Ainsi, Tsadok et Abiathar sont retournés avec l'arche à Jérusalem. Ils y sont demeurés et Dieu les a utilisés, eux et leurs fils, pour le plus grand profit de David. Ils étaient bien placés pour le tenir au courant de ce qui se passait à Jérusalem (15:28) et, plus tard, pour faciliter son retour (19:11-15). Mais Dieu lui-même a fait en sorte que la conjuration échoue et que David puisse revenir en paix.

L'application pour nous

L'application pratique de ce que nous venons de considérer est simple. Dieu ne nous a pas donné des promesses et des richesses spirituelles pour que nous en disposions à notre convenance. S'il est vrai que nous pouvons nous reposer sans réserve sur ses promesses et avoir un recours illimité aux ressources de la foi, à la prière par exemple, nous devons cependant rester dépendants de lui. «Que ta volonté soit faite!» — telle doit être la disposition fondamentale de nos cœurs, même si l'expression n'est pas toujours sur nos lèvres. En Dieu, il n'y a point de «porte-bonheur». Il demeure le Dieu souverain, même si, dans sa grâce, il s'engage envers nous par ses promesses.

Prenons un exemple. Nous partons en voyage, et nous avons notre Bible avec nous. Mais la Bible dans nos bagages ne nous garantit pas la protection divine. Nous la lisons avec prière et nous nous nourrissons d'elle. Nous éprouvons alors la proximité avec Dieu et nous jouissons de sa communion; et cela nous donnera la certitude d'être en sûreté. Ainsi, nous pouvons compter sur sa protection, même sans avoir de garantie que notre voyage sera exempt d'accident. La pensée «Que ta volonté soit faite!» ne nous apparaît plus comme une restriction et elle nous rend heureux.
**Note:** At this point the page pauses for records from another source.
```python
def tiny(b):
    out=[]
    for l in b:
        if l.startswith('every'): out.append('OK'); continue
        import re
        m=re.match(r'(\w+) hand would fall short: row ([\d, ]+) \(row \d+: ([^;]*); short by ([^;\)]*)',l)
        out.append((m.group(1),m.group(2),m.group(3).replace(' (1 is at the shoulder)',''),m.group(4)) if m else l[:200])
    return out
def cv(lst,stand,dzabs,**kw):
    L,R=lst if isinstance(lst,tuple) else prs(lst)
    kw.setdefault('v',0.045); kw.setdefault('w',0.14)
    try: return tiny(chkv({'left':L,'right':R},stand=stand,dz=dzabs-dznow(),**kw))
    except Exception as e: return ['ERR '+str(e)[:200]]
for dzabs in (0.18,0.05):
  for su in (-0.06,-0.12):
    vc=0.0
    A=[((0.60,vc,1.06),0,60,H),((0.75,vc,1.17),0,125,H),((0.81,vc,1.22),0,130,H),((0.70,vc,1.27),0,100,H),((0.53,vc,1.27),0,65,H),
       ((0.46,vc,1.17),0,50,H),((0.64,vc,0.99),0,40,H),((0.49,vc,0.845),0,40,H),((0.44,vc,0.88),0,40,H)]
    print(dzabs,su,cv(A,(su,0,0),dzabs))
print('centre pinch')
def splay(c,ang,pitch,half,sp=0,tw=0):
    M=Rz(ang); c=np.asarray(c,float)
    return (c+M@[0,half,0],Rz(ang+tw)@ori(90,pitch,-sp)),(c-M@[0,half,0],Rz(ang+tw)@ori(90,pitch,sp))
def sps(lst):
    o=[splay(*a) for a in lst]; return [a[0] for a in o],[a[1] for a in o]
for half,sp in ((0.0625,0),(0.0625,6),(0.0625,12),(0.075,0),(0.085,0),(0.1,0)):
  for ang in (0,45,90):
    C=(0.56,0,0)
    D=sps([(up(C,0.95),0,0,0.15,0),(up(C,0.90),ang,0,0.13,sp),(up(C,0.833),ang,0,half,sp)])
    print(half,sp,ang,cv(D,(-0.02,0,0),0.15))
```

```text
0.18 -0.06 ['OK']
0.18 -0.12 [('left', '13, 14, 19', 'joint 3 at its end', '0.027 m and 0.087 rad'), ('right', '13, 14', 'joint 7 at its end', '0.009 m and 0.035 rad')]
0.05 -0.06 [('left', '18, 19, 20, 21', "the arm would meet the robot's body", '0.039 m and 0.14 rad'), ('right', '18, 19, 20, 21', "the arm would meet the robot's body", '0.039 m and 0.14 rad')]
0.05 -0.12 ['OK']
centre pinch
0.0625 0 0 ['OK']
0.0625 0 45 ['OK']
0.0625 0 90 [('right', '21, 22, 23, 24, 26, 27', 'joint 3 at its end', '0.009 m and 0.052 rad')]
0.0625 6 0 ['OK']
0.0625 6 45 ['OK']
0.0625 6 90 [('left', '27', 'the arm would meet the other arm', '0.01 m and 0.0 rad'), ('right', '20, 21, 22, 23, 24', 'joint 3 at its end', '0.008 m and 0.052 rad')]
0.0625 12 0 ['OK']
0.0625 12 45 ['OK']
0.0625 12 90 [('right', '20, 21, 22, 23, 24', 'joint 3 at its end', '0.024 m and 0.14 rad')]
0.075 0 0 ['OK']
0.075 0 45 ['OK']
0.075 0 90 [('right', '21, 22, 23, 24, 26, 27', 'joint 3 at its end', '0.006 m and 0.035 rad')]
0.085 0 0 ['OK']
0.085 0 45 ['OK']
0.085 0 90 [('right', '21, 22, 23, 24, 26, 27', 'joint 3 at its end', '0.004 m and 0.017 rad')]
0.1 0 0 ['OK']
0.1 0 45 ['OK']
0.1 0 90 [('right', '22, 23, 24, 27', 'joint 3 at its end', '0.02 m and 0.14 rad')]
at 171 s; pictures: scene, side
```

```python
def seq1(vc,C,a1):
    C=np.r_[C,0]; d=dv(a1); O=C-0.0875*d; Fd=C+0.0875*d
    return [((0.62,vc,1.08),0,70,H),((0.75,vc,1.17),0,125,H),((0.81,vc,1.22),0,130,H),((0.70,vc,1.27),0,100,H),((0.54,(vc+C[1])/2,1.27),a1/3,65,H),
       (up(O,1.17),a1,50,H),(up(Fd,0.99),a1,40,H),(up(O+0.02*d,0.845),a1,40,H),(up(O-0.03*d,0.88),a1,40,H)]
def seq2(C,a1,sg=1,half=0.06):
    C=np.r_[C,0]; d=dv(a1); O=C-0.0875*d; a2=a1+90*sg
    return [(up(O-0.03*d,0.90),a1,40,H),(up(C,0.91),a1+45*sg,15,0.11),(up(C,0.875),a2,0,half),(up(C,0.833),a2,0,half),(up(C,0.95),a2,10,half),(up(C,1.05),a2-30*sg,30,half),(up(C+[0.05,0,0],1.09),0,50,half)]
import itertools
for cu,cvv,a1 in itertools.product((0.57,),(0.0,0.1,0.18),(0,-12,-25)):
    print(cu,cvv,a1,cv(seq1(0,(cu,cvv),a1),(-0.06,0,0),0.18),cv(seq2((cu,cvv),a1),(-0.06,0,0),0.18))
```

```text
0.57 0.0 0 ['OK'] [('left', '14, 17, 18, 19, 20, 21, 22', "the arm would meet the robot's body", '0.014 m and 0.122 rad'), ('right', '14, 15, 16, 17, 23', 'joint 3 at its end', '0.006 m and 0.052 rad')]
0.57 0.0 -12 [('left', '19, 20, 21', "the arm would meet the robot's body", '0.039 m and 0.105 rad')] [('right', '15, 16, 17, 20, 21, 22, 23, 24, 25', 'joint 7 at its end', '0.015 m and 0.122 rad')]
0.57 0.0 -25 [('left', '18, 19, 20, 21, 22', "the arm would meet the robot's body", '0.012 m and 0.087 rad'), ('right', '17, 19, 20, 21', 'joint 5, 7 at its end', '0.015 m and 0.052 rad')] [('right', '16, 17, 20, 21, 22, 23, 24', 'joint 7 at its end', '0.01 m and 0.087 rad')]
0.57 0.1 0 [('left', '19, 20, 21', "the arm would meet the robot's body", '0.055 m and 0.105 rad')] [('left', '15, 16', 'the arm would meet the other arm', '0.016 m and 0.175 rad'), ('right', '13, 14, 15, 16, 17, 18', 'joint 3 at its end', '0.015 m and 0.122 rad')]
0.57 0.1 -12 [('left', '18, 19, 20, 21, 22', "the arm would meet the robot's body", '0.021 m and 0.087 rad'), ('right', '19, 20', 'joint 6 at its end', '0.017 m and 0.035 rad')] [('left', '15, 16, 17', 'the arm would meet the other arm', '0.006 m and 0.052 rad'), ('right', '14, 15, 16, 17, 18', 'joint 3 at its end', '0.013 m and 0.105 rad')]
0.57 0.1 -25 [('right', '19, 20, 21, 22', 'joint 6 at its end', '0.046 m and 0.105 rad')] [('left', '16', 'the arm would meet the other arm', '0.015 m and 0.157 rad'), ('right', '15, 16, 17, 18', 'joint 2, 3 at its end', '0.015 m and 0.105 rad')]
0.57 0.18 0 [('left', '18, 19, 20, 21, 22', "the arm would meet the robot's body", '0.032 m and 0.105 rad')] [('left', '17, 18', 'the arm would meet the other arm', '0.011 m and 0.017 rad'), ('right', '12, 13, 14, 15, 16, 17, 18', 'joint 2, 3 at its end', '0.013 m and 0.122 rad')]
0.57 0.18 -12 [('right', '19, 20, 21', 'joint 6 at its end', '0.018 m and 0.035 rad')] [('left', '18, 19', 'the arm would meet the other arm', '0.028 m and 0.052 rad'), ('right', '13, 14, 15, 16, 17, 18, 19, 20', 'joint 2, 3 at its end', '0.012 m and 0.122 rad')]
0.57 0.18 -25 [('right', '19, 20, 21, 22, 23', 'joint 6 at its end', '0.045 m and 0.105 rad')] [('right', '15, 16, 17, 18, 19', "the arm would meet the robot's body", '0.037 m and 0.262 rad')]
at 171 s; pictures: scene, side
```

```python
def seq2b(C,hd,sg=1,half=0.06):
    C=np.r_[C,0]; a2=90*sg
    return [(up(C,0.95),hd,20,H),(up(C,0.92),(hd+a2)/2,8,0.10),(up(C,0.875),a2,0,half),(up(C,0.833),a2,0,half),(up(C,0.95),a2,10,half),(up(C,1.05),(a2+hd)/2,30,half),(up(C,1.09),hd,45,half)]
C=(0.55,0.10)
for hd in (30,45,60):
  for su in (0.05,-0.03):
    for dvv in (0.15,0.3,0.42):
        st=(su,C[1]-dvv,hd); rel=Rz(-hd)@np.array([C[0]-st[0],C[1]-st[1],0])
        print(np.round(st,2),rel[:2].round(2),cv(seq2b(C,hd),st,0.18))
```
Si nous vivons dans la fidélité au Seigneur, en aimant sa Parole et en la prenant à cœur, il y a nécessairement une bénédiction. Mais ne pensons pas que cette bénédiction doive nécessairement nous être accordée selon l'idée que nous nous étions faite. A cet égard, nous pensons souvent d'une manière trop rigide. La confiance sans réserve que David montre ici est très instructive pour nous.